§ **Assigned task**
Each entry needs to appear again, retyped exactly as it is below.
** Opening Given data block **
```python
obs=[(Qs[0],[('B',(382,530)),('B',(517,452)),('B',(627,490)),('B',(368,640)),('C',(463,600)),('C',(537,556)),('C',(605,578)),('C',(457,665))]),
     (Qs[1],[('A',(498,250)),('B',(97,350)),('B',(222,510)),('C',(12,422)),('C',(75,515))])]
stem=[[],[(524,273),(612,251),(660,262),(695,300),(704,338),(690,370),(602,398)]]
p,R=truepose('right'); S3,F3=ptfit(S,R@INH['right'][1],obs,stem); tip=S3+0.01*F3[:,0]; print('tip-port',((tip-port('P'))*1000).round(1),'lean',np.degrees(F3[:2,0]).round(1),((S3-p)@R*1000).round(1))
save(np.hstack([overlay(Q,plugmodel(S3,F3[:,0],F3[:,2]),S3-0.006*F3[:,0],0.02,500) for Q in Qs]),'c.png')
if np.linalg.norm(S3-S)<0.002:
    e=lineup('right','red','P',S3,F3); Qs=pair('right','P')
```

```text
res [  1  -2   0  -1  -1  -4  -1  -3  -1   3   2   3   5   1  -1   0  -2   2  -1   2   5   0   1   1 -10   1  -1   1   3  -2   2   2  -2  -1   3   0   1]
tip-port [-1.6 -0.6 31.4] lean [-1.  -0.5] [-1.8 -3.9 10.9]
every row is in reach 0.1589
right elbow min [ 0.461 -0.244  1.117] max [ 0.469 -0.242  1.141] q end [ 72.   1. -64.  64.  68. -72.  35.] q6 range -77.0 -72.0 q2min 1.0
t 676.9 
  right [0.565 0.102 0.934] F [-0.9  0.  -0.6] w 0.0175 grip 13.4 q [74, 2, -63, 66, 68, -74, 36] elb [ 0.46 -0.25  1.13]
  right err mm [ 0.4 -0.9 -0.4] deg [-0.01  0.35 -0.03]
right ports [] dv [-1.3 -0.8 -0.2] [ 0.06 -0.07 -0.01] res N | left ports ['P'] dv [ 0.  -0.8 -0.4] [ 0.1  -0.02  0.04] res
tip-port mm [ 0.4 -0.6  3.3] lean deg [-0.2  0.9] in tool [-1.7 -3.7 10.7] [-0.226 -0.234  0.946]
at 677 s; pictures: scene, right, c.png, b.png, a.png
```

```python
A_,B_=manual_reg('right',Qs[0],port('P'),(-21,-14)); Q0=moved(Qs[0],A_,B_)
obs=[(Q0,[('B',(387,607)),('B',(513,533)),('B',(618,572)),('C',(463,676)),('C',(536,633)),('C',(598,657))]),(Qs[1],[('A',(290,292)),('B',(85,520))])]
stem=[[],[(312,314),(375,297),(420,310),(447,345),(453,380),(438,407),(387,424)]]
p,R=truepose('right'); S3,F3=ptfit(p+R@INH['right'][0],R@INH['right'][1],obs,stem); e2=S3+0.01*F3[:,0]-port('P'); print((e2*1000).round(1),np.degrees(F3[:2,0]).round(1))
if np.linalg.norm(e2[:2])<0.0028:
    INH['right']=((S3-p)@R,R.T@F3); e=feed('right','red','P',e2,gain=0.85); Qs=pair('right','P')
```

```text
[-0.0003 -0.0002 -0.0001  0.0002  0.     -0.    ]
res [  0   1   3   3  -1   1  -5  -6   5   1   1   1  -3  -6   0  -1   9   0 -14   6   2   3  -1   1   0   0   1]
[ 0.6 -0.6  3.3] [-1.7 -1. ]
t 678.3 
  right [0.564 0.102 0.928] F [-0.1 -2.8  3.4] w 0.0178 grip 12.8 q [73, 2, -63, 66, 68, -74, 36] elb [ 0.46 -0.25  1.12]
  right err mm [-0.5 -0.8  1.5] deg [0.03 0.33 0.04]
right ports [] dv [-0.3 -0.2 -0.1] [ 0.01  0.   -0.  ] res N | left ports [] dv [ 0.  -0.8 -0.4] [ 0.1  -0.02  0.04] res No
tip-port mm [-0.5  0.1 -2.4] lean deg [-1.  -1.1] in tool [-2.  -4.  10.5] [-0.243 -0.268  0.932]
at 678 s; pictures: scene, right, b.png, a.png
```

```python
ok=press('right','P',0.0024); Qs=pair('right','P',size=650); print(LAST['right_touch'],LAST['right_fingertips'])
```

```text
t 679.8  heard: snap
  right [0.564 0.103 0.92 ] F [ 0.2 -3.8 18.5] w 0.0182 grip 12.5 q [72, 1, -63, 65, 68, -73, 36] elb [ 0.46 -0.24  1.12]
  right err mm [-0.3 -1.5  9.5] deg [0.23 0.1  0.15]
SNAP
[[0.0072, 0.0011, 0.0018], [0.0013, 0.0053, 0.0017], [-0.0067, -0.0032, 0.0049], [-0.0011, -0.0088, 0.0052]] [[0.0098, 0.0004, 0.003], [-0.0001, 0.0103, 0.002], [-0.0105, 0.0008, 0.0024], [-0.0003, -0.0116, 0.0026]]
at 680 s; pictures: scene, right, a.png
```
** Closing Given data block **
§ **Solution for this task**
```python
obs=[(Qs[0],[('B',(382,530)),('B',(517,452)),('B',(627,490)),('B',(368,640)),('C',(463,600)),('C',(537,556)),('C',(605,578)),('C',(457,665))]),
     (Qs[1],[('A',(498,250)),('B',(97,350)),('B',(222,510)),('C',(12,422)),('C',(75,515))])]
stem=[[],[(524,273),(612,251),(660,262),(695,300),(704,338),(690,370),(602,398)]]
p,R=truepose('right'); S3,F3=ptfit(S,R@INH['right'][1],obs,stem); tip=S3+0.01*F3[:,0]; print('tip-port',((tip-port('P'))*1000).round(1),'lean',np.degrees(F3[:2,0]).round(1),((S3-p)@R*1000).round(1))
save(np.hstack([overlay(Q,plugmodel(S3,F3[:,0],F3[:,2]),S3-0.006*F3[:,0],0.02,500) for Q in Qs]),'c.png')
if np.linalg.norm(S3-S)<0.002:
    e=lineup('right','red','P',S3,F3); Qs=pair('right','P')
```

```text
res [  1  -2   0  -1  -1  -4  -1  -3  -1   3   2   3   5   1  -1   0  -2   2  -1   2   5   0   1   1 -10   1  -1   1   3  -2   2   2  -2  -1   3   0   1]
tip-port [-1.6 -0.6 31.4] lean [-1.  -0.5] [-1.8 -3.9 10.9]
every row is in reach 0.1589
right elbow min [ 0.461 -0.244  1.117] max [ 0.469 -0.242  1.141] q end [ 72.   1. -64.  64.  68. -72.  35.] q6 range -77.0 -72.0 q2min 1.0
t 676.9 
  right [0.565 0.102 0.934] F [-0.9  0.  -0.6] w 0.0175 grip 13.4 q [74, 2, -63, 66, 68, -74, 36] elb [ 0.46 -0.25  1.13]
  right err mm [ 0.4 -0.9 -0.4] deg [-0.01  0.35 -0.03]
right ports [] dv [-1.3 -0.8 -0.2] [ 0.06 -0.07 -0.01] res N | left ports ['P'] dv [ 0.  -0.8 -0.4] [ 0.1  -0.02  0.04] res
tip-port mm [ 0.4 -0.6  3.3] lean deg [-0.2  0.9] in tool [-1.7 -3.7 10.7] [-0.226 -0.234  0.946]
at 677 s; pictures: scene, right, c.png, b.png, a.png
```

```python
A_,B_=manual_reg('right',Qs[0],port('P'),(-21,-14)); Q0=moved(Qs[0],A_,B_)
obs=[(Q0,[('B',(387,607)),('B',(513,533)),('B',(618,572)),('C',(463,676)),('C',(536,633)),('C',(598,657))]),(Qs[1],[('A',(290,292)),('B',(85,520))])]
stem=[[],[(312,314),(375,297),(420,310),(447,345),(453,380),(438,407),(387,424)]]
p,R=truepose('right'); S3,F3=ptfit(p+R@INH['right'][0],R@INH['right'][1],obs,stem); e2=S3+0.01*F3[:,0]-port('P'); print((e2*1000).round(1),np.degrees(F3[:2,0]).round(1))
if np.linalg.norm(e2[:2])<0.0028:
    INH['right']=((S3-p)@R,R.T@F3); e=feed('right','red','P',e2,gain=0.85); Qs=pair('right','P')
```

```text
[-0.0003 -0.0002 -0.0001  0.0002  0.     -0.    ]
res [  0   1   3   3  -1   1  -5  -6   5   1   1   1  -3  -6   0  -1   9   0 -14   6   2   3  -1   1   0   0   1]
[ 0.6 -0.6  3.3] [-1.7 -1. ]
t 678.3 
  right [0.564 0.102 0.928] F [-0.1 -2.8  3.4] w 0.0178 grip 12.8 q [73, 2, -63, 66, 68, -74, 36] elb [ 0.46 -0.25  1.12]
  right err mm [-0.5 -0.8  1.5] deg [0.03 0.33 0.04]
right ports [] dv [-0.3 -0.2 -0.1] [ 0.01  0.   -0.  ] res N | left ports [] dv [ 0.  -0.8 -0.4] [ 0.1  -0.02  0.04] res No
tip-port mm [-0.5  0.1 -2.4] lean deg [-1.  -1.1] in tool [-2.  -4.  10.5] [-0.243 -0.268  0.932]
at 678 s; pictures: scene, right, b.png, a.png
```

```python
ok=press('right','P',0.0024); Qs=pair('right','P',size=650); print(LAST['right_touch'],LAST['right_fingertips'])
```

```text
t 679.8  heard: snap
  right [0.564 0.103 0.92 ] F [ 0.2 -3.8 18.5] w 0.0182 grip 12.5 q [72, 1, -63, 65, 68, -73, 36] elb [ 0.46 -0.24  1.12]
  right err mm [-0.3 -1.5  9.5] deg [0.23 0.1  0.15]
SNAP
[[0.0072, 0.0011, 0.0018], [0.0013, 0.0053, 0.0017], [-0.0067, -0.0032, 0.0049], [-0.0011, -0.0088, 0.0052]] [[0.0098, 0.0004, 0.003], [-0.0001, 0.0103, 0.002], [-0.0105, 0.0008, 0.0024], [-0.0003, -0.0116, 0.0026]]
at 680 s; pictures: scene, right, a.png
```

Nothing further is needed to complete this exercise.